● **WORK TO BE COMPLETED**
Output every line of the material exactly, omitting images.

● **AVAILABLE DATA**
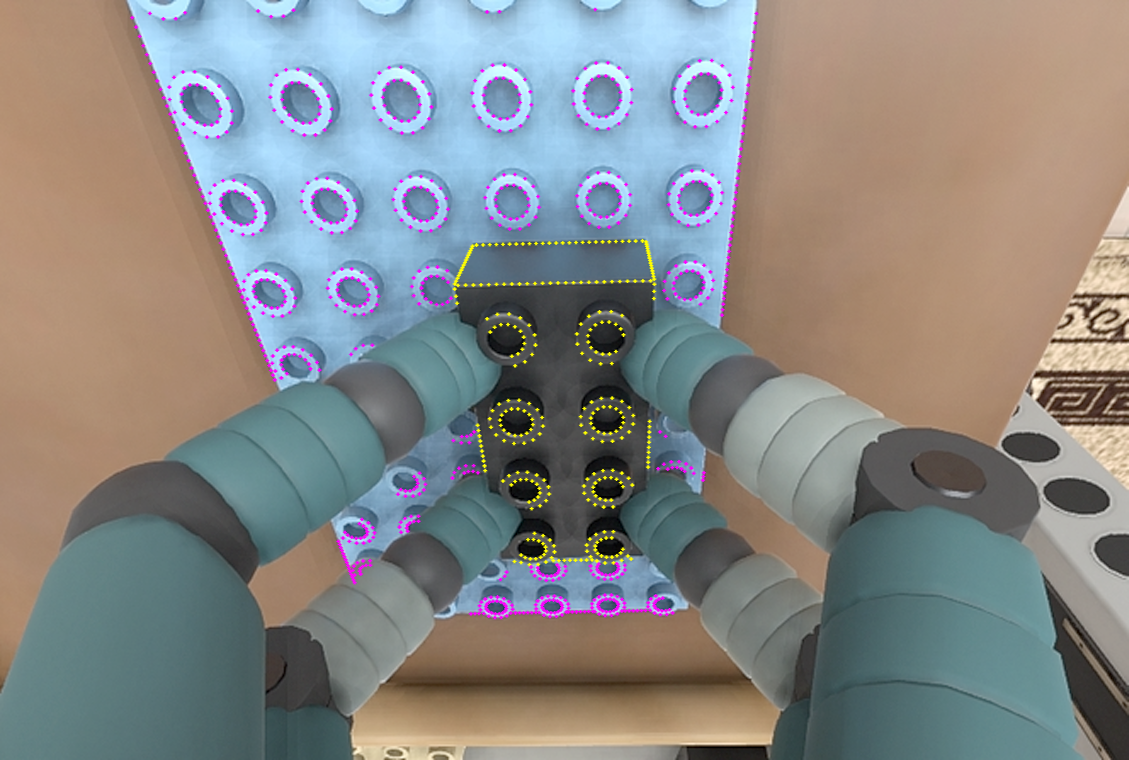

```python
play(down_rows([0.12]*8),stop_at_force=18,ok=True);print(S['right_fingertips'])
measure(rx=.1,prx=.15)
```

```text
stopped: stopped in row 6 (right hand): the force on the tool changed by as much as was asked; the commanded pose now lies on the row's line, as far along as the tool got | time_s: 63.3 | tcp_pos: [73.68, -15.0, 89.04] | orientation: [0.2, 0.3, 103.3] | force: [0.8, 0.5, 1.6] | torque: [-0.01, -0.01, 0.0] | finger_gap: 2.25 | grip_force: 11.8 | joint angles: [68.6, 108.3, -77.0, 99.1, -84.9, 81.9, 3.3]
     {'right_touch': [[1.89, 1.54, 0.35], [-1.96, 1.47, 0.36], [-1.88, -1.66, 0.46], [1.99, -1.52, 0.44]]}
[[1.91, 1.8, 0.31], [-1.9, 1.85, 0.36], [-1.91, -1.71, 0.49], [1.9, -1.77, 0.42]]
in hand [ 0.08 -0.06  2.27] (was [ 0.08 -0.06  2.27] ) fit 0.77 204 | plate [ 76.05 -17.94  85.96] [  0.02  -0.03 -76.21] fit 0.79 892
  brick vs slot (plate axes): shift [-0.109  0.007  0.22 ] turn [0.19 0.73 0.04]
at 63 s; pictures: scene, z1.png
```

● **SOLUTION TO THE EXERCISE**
```python
play(down_rows([0.12]*8),stop_at_force=18,ok=True);print(S['right_fingertips'])
measure(rx=.1,prx=.15)
```

```text
stopped: stopped in row 6 (right hand): the force on the tool changed by as much as was asked; the commanded pose now lies on the row's line, as far along as the tool got | time_s: 63.3 | tcp_pos: [73.68, -15.0, 89.04] | orientation: [0.2, 0.3, 103.3] | force: [0.8, 0.5, 1.6] | torque: [-0.01, -0.01, 0.0] | finger_gap: 2.25 | grip_force: 11.8 | joint angles: [68.6, 108.3, -77.0, 99.1, -84.9, 81.9, 3.3]
     {'right_touch': [[1.89, 1.54, 0.35], [-1.96, 1.47, 0.36], [-1.88, -1.66, 0.46], [1.99, -1.52, 0.44]]}
[[1.91, 1.8, 0.31], [-1.9, 1.85, 0.36], [-1.91, -1.71, 0.49], [1.9, -1.77, 0.42]]
in hand [ 0.08 -0.06  2.27] (was [ 0.08 -0.06  2.27] ) fit 0.77 204 | plate [ 76.05 -17.94  85.96] [  0.02  -0.03 -76.21] fit 0.79 892
  brick vs slot (plate axes): shift [-0.109  0.007  0.22 ] turn [0.19 0.73 0.04]
at 63 s; pictures: scene, z1.png
```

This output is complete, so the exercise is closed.